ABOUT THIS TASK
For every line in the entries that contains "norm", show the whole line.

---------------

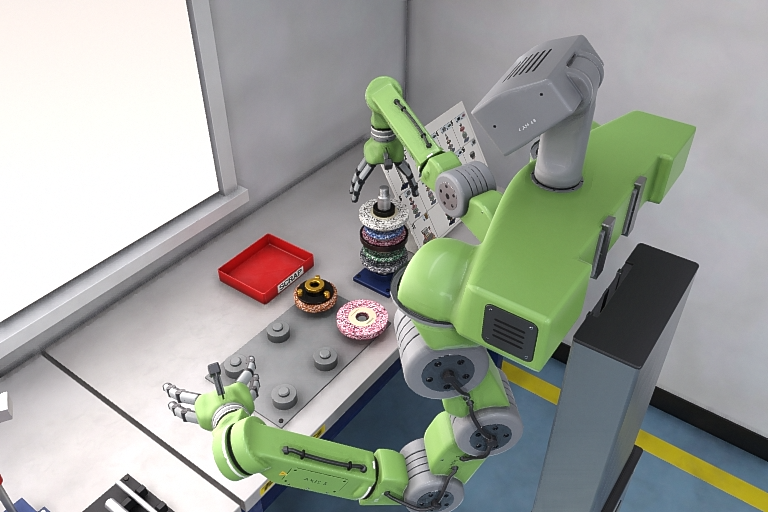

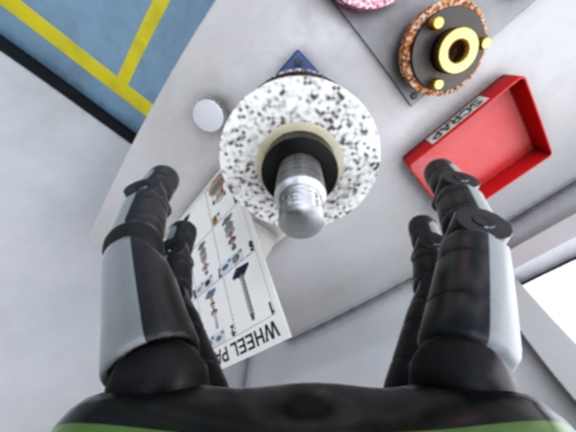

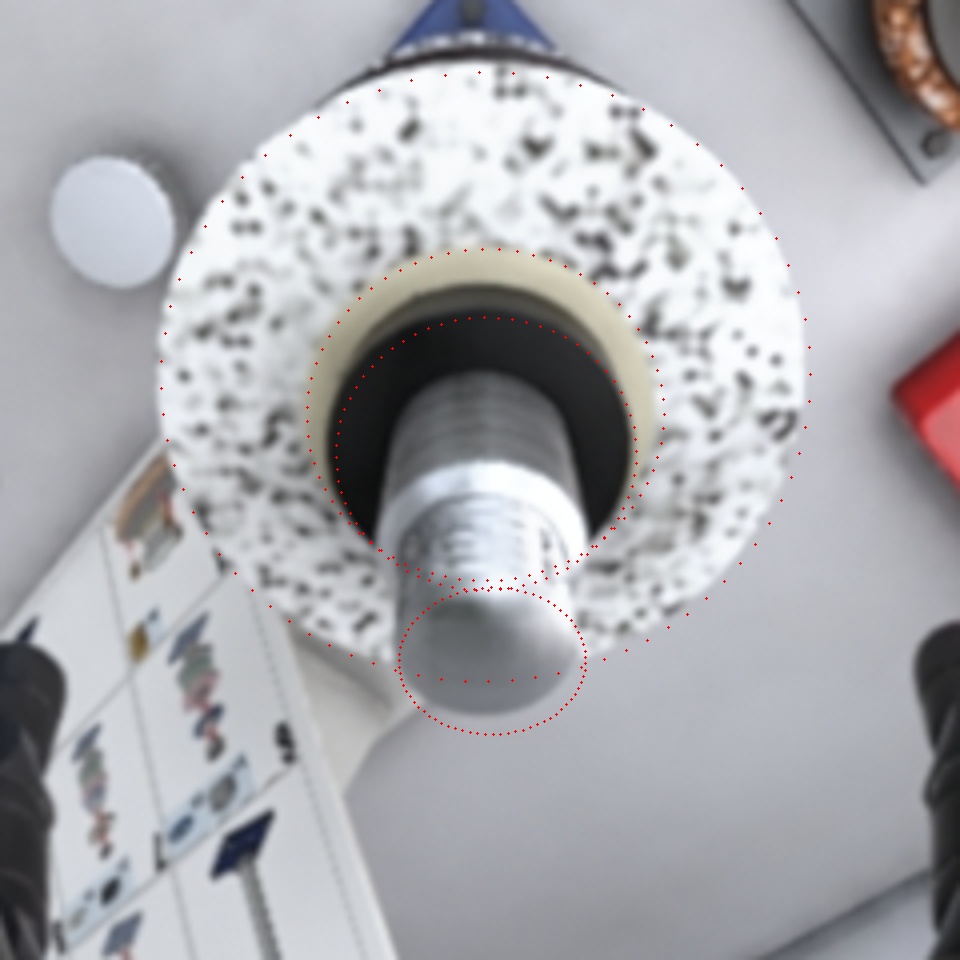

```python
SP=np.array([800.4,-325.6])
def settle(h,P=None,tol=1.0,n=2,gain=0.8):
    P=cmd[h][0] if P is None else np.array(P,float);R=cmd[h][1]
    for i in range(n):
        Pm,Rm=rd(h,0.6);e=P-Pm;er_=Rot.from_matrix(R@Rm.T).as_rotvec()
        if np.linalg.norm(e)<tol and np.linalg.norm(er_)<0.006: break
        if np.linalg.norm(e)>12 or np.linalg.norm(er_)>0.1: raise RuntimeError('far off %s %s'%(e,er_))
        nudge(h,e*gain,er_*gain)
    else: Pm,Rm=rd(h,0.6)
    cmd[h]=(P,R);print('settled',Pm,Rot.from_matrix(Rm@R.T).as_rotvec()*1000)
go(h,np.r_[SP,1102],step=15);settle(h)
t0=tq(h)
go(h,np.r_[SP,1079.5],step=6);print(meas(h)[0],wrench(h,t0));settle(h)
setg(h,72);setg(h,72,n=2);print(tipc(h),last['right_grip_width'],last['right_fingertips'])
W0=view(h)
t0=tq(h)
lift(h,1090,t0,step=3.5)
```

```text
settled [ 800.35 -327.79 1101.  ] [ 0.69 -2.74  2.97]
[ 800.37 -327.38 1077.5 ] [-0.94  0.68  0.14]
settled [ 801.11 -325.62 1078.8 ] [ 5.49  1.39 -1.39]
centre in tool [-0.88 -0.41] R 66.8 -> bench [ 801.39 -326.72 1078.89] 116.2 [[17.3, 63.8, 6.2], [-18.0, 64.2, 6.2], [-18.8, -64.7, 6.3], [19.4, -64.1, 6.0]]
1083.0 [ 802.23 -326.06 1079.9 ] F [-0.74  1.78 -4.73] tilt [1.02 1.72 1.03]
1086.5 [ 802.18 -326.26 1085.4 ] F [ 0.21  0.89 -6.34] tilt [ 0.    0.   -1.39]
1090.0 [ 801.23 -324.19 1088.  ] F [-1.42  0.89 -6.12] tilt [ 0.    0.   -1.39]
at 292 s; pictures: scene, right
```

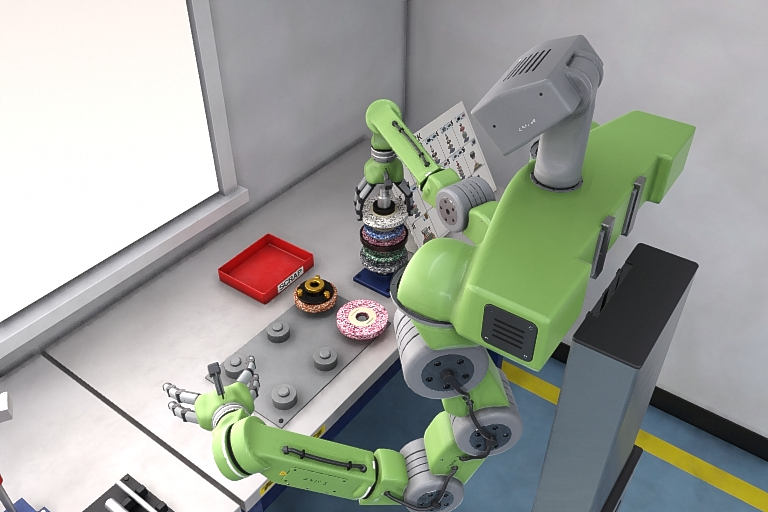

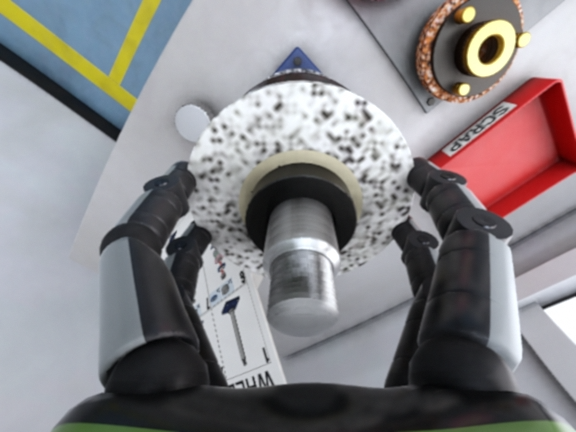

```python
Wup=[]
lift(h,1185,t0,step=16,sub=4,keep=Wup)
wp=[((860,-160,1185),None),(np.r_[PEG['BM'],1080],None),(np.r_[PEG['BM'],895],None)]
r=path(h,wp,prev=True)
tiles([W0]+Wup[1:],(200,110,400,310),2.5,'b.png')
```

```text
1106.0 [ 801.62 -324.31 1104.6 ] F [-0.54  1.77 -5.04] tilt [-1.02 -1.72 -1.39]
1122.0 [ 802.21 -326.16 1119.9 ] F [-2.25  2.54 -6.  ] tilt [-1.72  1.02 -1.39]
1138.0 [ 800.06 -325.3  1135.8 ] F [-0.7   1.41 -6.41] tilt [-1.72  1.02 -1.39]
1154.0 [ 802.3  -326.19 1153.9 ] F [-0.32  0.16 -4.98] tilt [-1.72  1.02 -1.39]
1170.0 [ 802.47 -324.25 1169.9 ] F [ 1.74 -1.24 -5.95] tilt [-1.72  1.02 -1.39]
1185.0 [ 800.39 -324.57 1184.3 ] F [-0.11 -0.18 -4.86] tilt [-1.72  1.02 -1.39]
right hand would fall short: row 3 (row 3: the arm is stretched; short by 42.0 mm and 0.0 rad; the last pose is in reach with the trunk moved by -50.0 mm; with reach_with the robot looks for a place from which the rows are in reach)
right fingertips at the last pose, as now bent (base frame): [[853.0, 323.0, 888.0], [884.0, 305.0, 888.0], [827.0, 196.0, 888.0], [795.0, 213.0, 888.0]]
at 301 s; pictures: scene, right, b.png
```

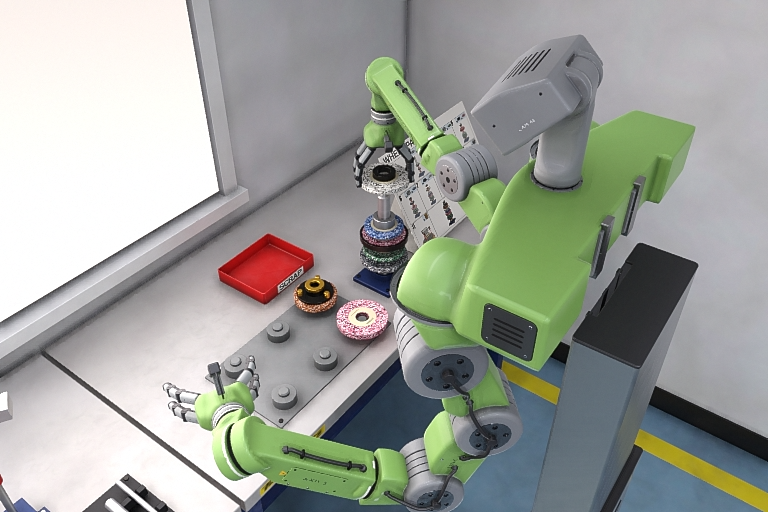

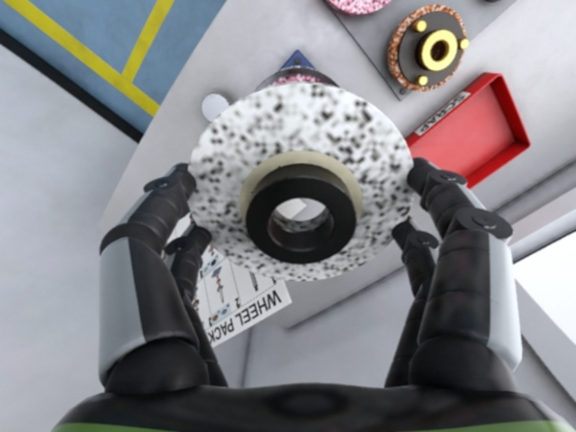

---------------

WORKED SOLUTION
        if np.linalg.norm(e)<tol and np.linalg.norm(er_)<0.006: break
        if np.linalg.norm(e)>12 or np.linalg.norm(er_)>0.1: raise RuntimeError('far off %s %s'%(e,er_))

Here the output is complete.